O Ministério Público informa que a legislação brasileira atribui ao órgão o dever de oferecer denúncia ou promover o arquivamento de procedimentos investigatórios. “Logo, sempre que as investigações, por diversos motivos, não conseguirem reunir um mínimo de prova para que seja deflagrada uma ação penal, o MP promoverá o arquivamento, que poderá ser revisto diante de novas provas”, detalha em nota.

“O MPRJ vem adotando medidas para dar maior efetividade à apuração e responsabilização de agentes, com a criação: de grupos especializados de combate ao crime (como o GAECO); de Forças-Tarefas, Grupos de Atuação Especializada e Grupos Temáticos Temporários; de plantão 24h para denúncias sobre operações em comunidades; das Coordenadorias de Segurança Pública, de Direitos Humanos e Minorias, e de Promoção dos Direitos das Vítimas, para interlocução com as vítimas, seus familiares e a sociedade civil organizada”, lista o órgão.

Sem responsabilização, ciclo fatal é normalizado

Para que a democracia chegue o mais perto possível de funcionar plenamente, é preciso que seja respeitada uma série de processos. Para Daniel Hirata, no caso da força policial, quando não há uma sinalização clara de controle das instâncias, existe o risco de ocorrer um desestímulo àqueles que seguem as regras. Ou seja, a pessoa pode agir da maneira como achar conveniente, pois ela dispõe de forma praticamente ilimitada do poder de decisão sobre vida e morte, sendo que geralmente não há consequências.

“Esse é um dos motores da brutalidade policial mas é também um dos motores da corrupção policial. No momento em que você se sente completamente livre para dispor de forma ilimitada sobre a vida das pessoas, também se sente livre para poder negociar a vida das pessoas, vira uma questão “monetária”. Parte importante da corrupção entre os policiais também está associada a essa não responsabilização dos abusos cometidos”, observa o especialista.

Segundo Hirata, a possibilidade do indivíduo de reivindicar os seus direitos e questionar as falhas dos governantes e das instituições é parte essencial da democracia e, muitas vezes, ausente do cotidiano das favelas cariocas. “Quando você tem uma suposta democracia que falha a todo momento de cumprir o requisito mínimo, isso resulta em uma reação de envenenamento total das instituições. As pessoas precisam confiar no Estado para que ele funcione de forma adequada.

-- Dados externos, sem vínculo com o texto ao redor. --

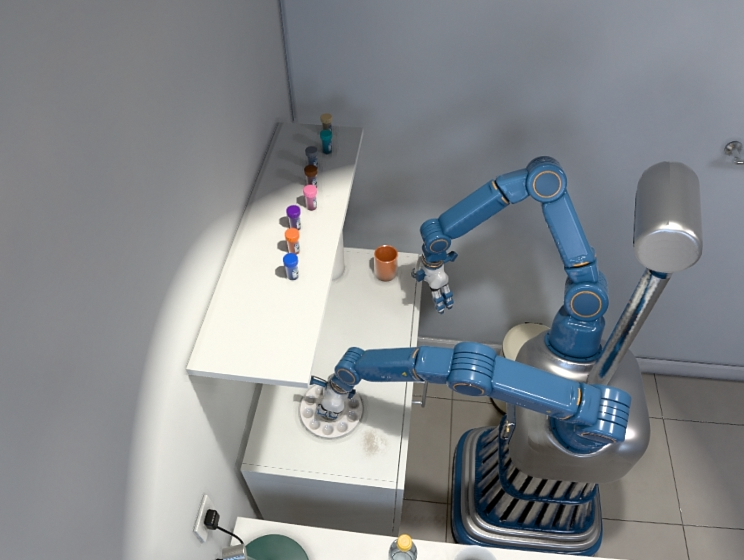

Toda vez que há uma grave violação dos Direitos Humanos e isso não não tem consequência, a pessoa passa a desacreditar nas instituições e isso é muito ruim para o conjunto da democracia”, pontua.

Essa falta de confiança nas instituições, com o passar dos anos, se torna um problema cada vez mais difícil de resolver. “A política do medo é a característica fundamental do autoritarismo. Ela é lubrificante nas engrenagens da militarização e o medo não é um bom conselheiro, sobretudo na área de segurança pública”, pondera Daniel, que arremata:

“É um grande problema, por exemplo, comparar abusos policiais com abusos de grupos civis armados. Os policiais dizem que o tráfico de drogas age violentamente e, por isso, eles também agem assim. Porque o contexto do Rio é violento e os grupos armados matam policiais, barbarizam, enfim. Mas esse tipo de comparação estabelece um tipo de equivalência entre grupos armados e forças policiais. É muito problemático, pois dos grupos armados a gente não pode esperar nada, mas aqueles que representam o Estado, a Justiça, têm que cumprir a lei”.